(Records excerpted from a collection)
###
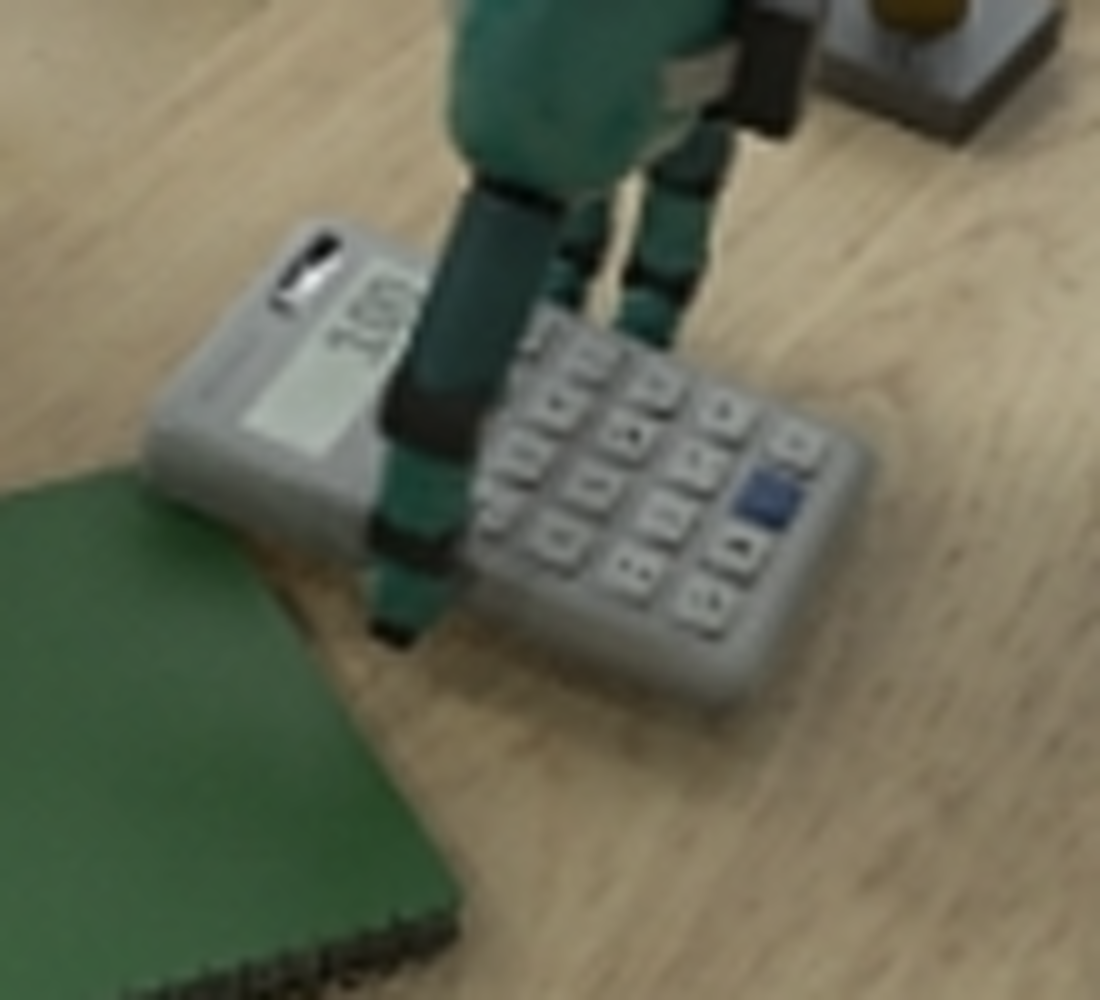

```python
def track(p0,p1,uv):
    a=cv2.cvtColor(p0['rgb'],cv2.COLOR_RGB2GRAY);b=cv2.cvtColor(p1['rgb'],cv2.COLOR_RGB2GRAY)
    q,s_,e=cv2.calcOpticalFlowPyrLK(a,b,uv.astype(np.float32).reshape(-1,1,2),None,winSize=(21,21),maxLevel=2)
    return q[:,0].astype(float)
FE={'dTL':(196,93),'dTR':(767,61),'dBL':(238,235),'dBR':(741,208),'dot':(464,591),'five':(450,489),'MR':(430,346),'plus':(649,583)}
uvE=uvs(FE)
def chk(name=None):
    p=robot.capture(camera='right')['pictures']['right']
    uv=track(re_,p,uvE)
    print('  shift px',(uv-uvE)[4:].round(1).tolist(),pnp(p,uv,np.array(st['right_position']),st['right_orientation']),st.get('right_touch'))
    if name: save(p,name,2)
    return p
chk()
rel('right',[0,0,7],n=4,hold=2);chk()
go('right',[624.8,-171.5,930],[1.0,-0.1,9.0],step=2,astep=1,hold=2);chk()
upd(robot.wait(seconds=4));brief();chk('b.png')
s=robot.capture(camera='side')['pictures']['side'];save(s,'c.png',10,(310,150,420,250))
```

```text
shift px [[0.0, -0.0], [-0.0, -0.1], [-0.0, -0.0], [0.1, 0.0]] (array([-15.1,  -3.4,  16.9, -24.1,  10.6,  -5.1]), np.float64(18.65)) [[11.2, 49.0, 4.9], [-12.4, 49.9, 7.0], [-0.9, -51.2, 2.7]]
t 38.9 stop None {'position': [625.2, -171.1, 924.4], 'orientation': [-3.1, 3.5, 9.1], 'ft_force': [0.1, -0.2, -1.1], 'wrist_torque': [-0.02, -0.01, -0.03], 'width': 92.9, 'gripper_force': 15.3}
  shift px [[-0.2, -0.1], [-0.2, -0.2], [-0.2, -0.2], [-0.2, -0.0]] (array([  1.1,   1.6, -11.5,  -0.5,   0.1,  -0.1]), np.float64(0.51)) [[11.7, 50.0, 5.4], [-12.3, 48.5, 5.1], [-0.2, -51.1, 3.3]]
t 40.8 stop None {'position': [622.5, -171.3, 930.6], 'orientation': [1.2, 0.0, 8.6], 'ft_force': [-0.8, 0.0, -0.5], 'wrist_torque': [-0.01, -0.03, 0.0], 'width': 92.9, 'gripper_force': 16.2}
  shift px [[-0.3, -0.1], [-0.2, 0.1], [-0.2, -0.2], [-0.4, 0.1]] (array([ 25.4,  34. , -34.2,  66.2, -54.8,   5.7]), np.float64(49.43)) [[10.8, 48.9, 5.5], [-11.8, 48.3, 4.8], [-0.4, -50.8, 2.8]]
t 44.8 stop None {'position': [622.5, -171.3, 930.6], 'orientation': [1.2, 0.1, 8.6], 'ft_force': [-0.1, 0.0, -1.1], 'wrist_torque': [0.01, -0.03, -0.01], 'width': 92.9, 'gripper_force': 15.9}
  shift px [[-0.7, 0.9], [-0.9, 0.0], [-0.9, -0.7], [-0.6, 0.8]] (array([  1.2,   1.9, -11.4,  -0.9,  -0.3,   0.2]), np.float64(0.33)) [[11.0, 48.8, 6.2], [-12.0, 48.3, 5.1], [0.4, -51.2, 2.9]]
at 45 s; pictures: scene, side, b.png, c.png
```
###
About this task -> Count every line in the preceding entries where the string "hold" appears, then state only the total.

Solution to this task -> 2